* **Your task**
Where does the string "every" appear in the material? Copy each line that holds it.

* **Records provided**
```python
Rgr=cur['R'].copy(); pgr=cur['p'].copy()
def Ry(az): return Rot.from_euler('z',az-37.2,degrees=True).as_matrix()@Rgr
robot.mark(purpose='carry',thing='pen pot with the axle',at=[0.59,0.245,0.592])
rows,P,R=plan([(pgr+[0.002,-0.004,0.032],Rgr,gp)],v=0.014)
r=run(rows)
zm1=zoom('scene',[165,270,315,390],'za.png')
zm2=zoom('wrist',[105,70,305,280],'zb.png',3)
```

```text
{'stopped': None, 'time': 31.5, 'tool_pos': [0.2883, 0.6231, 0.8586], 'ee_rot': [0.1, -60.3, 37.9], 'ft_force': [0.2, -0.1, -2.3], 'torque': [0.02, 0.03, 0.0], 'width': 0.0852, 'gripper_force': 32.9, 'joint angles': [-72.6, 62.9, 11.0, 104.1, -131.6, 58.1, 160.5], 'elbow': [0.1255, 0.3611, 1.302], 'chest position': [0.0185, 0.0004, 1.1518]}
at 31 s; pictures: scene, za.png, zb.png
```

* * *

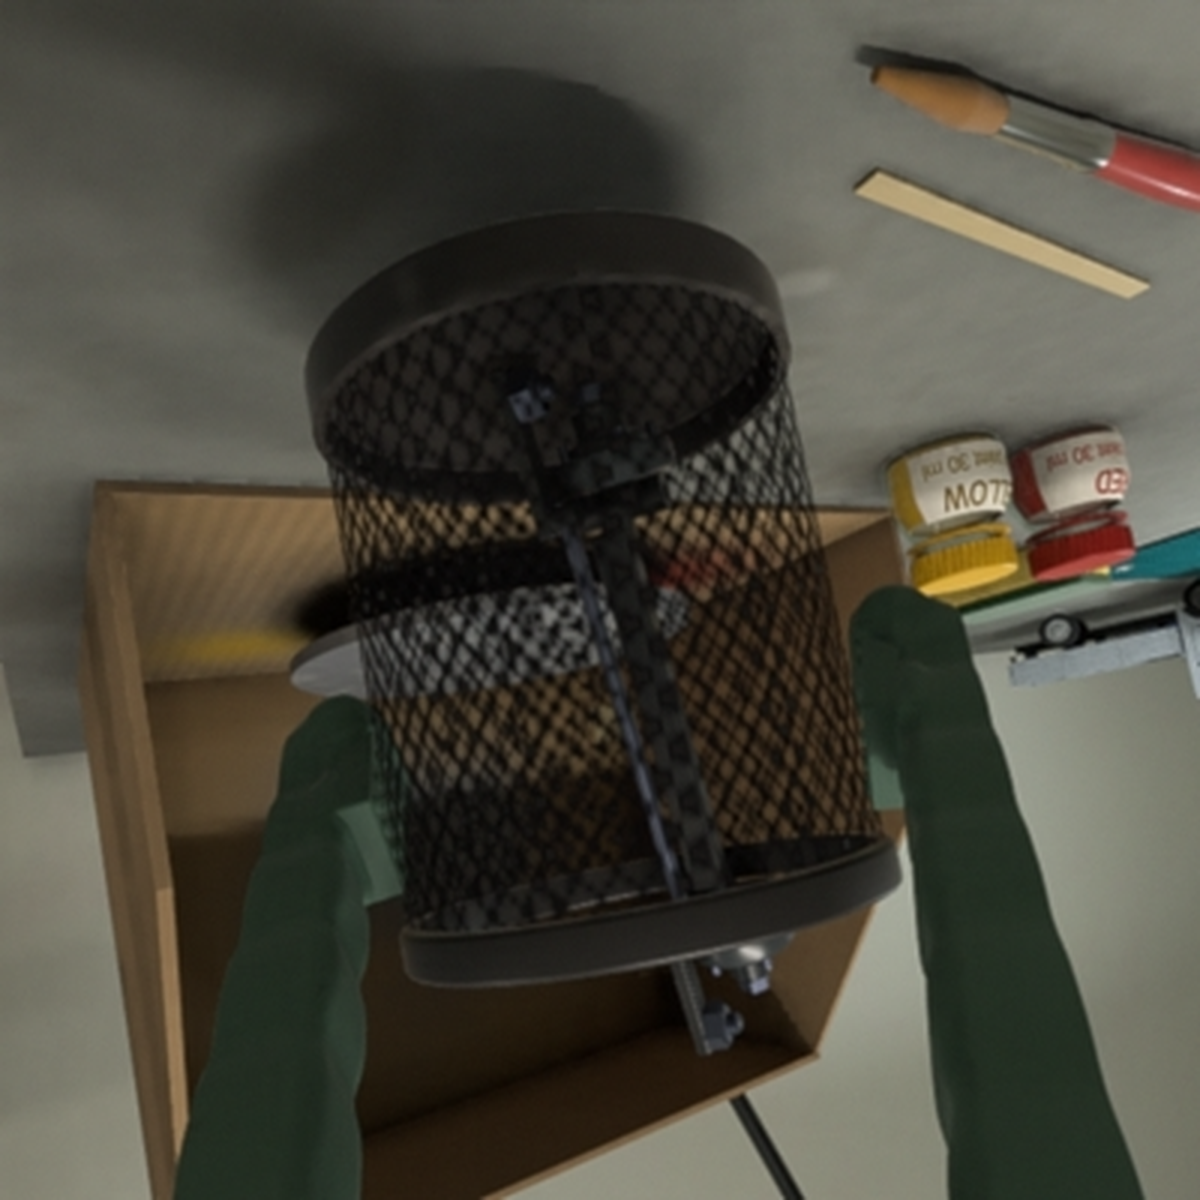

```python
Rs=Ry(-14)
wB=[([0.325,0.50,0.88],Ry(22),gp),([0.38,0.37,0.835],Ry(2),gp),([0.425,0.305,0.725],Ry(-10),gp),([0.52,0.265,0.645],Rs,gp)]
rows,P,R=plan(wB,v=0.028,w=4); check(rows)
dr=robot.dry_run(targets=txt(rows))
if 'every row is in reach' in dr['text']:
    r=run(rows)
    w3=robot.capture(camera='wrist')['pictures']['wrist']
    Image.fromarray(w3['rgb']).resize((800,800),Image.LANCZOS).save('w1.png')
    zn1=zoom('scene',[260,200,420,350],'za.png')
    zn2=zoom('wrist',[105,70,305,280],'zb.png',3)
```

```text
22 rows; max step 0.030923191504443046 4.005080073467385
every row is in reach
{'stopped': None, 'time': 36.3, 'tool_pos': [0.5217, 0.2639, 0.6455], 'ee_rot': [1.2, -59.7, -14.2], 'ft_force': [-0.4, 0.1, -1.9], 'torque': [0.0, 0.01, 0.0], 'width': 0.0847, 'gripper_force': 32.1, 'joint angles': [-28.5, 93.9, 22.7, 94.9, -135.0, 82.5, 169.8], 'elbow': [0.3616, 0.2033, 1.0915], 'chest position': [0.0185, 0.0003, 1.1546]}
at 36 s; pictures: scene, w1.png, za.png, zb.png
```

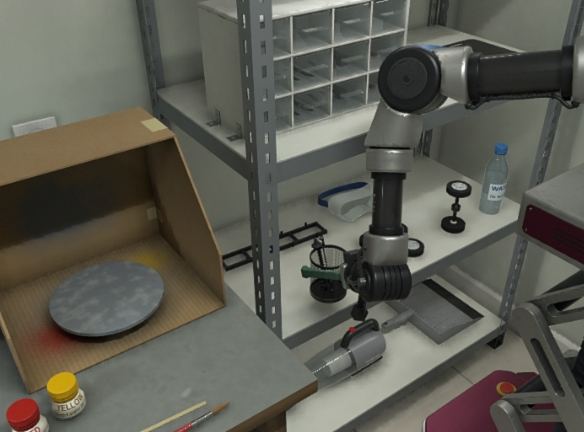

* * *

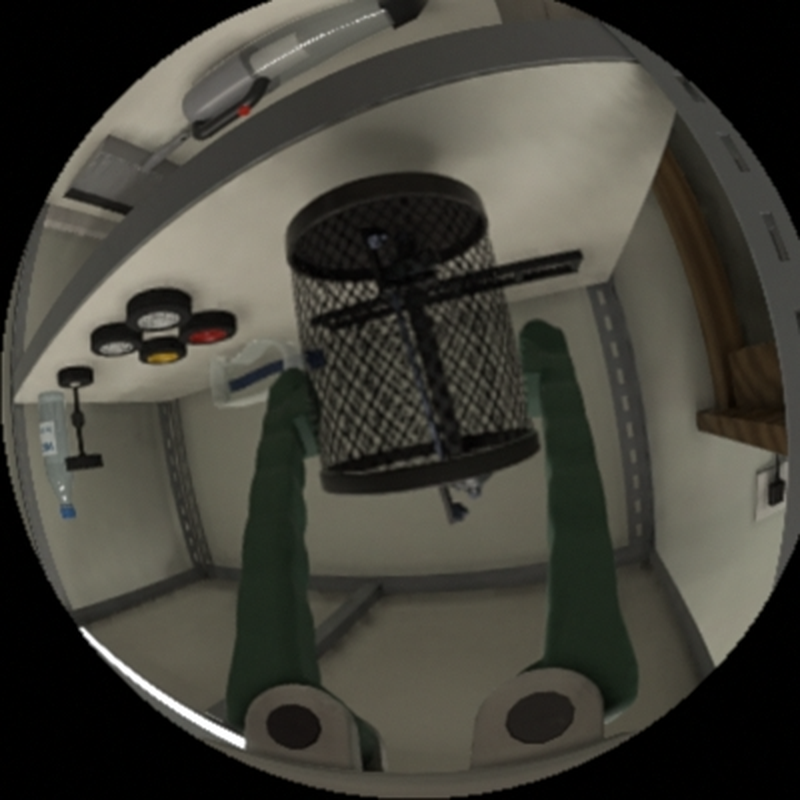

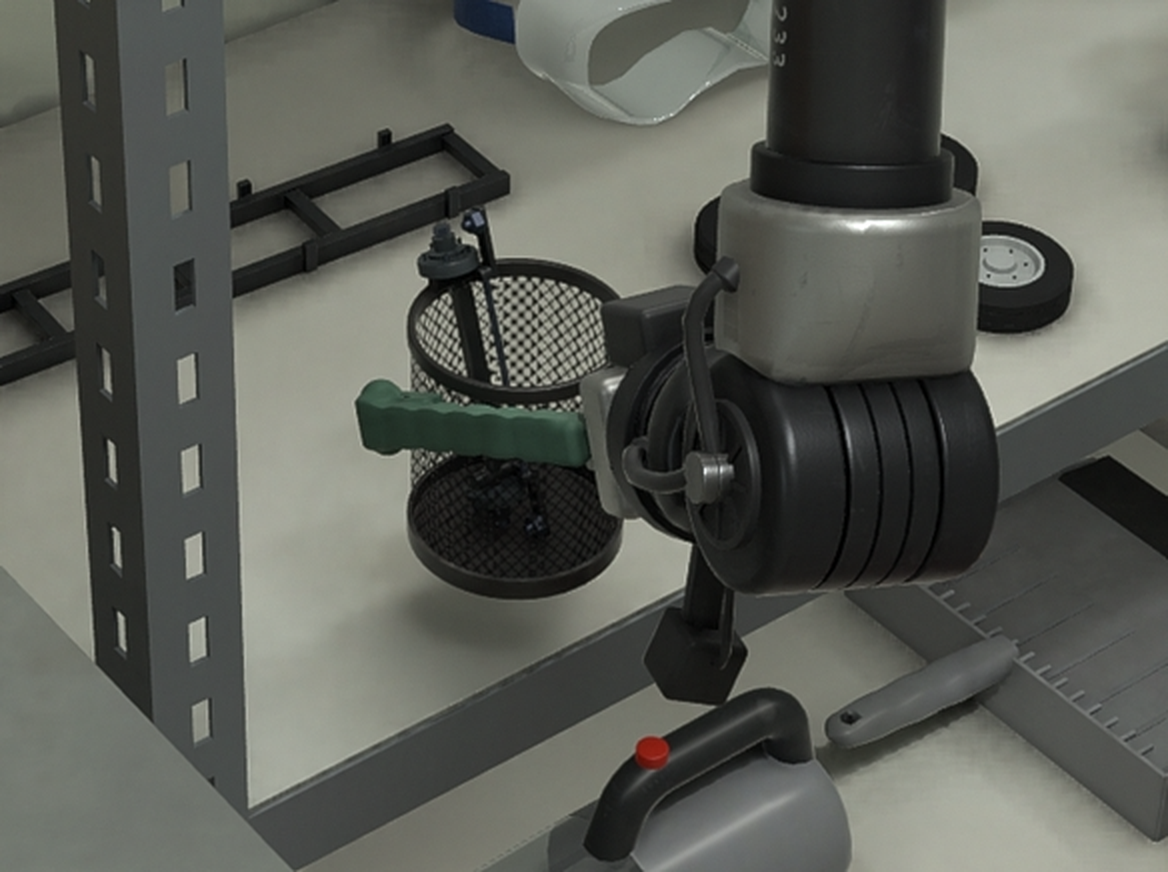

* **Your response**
if 'every row is in reach' in dr['text']:
every row is in reach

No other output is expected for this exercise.